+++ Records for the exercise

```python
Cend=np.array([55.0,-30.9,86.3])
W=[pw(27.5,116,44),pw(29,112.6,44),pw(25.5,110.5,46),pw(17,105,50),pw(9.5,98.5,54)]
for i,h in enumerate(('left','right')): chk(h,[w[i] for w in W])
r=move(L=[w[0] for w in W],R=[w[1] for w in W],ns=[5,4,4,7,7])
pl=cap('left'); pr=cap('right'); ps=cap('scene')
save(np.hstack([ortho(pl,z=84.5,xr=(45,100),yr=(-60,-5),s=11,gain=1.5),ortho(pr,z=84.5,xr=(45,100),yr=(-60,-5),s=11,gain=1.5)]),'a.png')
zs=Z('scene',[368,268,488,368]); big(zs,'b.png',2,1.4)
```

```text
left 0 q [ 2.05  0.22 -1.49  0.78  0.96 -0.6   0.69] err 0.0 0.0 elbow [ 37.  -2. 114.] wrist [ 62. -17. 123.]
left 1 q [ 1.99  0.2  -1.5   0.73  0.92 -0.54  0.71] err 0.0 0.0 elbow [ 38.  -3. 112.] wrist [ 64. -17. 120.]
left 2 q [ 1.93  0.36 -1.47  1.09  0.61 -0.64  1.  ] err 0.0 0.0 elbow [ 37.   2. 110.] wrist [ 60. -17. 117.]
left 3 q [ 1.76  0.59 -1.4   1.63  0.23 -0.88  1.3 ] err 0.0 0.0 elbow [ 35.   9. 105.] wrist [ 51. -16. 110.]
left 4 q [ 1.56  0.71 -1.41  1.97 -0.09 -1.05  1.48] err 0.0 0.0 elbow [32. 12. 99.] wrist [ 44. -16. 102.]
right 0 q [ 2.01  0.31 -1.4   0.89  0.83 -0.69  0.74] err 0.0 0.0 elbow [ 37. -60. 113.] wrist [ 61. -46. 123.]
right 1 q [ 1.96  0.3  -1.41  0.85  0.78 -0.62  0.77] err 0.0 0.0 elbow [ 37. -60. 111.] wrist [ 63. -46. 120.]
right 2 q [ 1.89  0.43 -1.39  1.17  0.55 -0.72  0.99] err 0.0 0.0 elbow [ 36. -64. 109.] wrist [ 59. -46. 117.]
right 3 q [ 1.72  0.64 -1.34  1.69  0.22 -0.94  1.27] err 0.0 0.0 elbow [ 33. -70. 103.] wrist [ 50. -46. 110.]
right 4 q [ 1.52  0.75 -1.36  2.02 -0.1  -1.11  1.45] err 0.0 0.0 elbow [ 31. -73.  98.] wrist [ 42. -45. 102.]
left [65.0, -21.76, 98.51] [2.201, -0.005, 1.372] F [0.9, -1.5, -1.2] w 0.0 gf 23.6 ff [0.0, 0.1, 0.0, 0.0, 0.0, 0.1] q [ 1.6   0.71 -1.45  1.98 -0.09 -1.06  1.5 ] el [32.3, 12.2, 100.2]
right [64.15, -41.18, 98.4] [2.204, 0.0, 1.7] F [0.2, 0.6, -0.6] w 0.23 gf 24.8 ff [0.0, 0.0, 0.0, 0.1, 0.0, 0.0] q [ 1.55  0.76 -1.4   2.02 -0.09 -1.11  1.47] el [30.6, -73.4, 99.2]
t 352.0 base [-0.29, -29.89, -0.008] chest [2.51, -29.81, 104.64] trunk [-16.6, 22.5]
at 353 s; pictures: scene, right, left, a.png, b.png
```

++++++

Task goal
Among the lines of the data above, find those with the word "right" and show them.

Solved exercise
for i,h in enumerate(('left','right')): chk(h,[w[i] for w in W])
pl=cap('left'); pr=cap('right'); ps=cap('scene')
right 0 q [ 2.01  0.31 -1.4   0.89  0.83 -0.69  0.74] err 0.0 0.0 elbow [ 37. -60. 113.] wrist [ 61. -46. 123.]
right 1 q [ 1.96  0.3  -1.41  0.85  0.78 -0.62  0.77] err 0.0 0.0 elbow [ 37. -60. 111.] wrist [ 63. -46. 120.]
right 2 q [ 1.89  0.43 -1.39  1.17  0.55 -0.72  0.99] err 0.0 0.0 elbow [ 36. -64. 109.] wrist [ 59. -46. 117.]
right 3 q [ 1.72  0.64 -1.34  1.69  0.22 -0.94  1.27] err 0.0 0.0 elbow [ 33. -70. 103.] wrist [ 50. -46. 110.]
right 4 q [ 1.52  0.75 -1.36  2.02 -0.1  -1.11  1.45] err 0.0 0.0 elbow [ 31. -73.  98.] wrist [ 42. -45. 102.]
right [64.15, -41.18, 98.4] [2.204, 0.0, 1.7] F [0.2, 0.6, -0.6] w 0.23 gf 24.8 ff [0.0, 0.0, 0.0, 0.1, 0.0, 0.0] q [ 1.55  0.76 -1.4   2.02 -0.09 -1.11  1.47] el [30.6, -73.4, 99.2]
at 353 s; pictures: scene, right, left, a.png, b.png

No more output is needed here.